2020 - New natural agonists of the transient receptor potential Ankyrin 1 (TRPA1) channel
Port-a-Patch publication in Nature Scientific Reports (2020)
Legrand C., Merlini J.M., de Senarclens‑Bezençon C., Michlig S.
Nature Scientific Reports (2020) doi.org/10.1038/s41598-020-68013-2
The transient receptor potential (TRP) channels family are cationic channels involved in various physiological processes as pain, inflammation, metabolism, swallowing function, gut motility, thermoregulation or adipogenesis.
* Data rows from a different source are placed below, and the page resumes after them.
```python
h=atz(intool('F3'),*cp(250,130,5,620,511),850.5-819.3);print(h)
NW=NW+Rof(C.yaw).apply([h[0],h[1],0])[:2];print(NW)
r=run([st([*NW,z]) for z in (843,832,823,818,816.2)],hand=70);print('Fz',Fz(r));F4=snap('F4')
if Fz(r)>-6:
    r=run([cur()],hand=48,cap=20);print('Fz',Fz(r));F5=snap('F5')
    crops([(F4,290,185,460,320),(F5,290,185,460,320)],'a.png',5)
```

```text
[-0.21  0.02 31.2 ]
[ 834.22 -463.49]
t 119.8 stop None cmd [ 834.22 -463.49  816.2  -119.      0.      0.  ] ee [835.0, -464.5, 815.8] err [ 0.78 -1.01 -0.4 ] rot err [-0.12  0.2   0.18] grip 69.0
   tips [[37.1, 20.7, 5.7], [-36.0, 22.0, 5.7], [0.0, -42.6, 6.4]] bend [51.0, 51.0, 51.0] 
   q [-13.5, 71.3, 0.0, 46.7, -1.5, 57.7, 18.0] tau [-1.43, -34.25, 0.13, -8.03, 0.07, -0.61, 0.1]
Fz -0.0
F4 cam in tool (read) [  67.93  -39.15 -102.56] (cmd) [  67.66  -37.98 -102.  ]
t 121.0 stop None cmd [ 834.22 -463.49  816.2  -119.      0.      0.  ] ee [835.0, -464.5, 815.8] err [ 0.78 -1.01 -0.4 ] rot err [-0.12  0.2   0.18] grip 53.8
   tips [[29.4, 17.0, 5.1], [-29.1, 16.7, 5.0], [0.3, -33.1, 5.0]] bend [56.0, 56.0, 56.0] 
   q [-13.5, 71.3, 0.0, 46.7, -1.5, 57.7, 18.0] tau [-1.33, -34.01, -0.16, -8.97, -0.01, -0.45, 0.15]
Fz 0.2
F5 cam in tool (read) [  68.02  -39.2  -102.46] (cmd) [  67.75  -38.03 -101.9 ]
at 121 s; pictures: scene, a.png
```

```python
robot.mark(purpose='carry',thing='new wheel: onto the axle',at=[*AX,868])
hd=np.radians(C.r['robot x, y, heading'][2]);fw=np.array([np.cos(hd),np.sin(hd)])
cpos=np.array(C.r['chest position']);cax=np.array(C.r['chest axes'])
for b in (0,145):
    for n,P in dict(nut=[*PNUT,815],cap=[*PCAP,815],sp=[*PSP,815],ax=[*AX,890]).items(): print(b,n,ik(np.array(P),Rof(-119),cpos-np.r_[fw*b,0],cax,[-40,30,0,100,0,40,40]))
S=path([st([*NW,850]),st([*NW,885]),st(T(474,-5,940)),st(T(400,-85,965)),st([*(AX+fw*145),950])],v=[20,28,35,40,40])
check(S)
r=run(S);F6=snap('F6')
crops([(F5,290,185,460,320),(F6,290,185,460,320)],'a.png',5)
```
In the oral cavity, TRP channels are involved in chemesthesis, the sensory chemical transduction of spicy ingredients. Among them, TRPA1 is activated by natural molecules producing pungent, tingling or irritating sensations during their consumption. TRPA1 can be activated by different chemicals found in plants or spices such as the electrophiles isothiocyanates, thiosulfinates or unsaturated aldehydes. TRPA1 has been as well associated to various physiological mechanisms like gut motility, inflammation or pain. Cinnamaldehyde, its well known potent agonist from cinnamon, is reported to impact metabolism and exert anti-obesity and anti-hyperglycemic effects. Recently, a structurally similar molecule to cinnamaldehyde, cuminaldehyde was shown to possess anti-obesity and anti-hyperglycemic effect as well. We hypothesized that both cinnamaldehyde and cuminaldehyde might exert this metabolic effects through TRPA1 activation and evaluated the impact of cuminaldehyde on TRPA1. The results presented here show that cuminaldehyde activates TRPA1 as well. Additionally, a new natural agonist of TRPA1, tiglic aldehyde, was identified and p-anisaldehyde confirmed.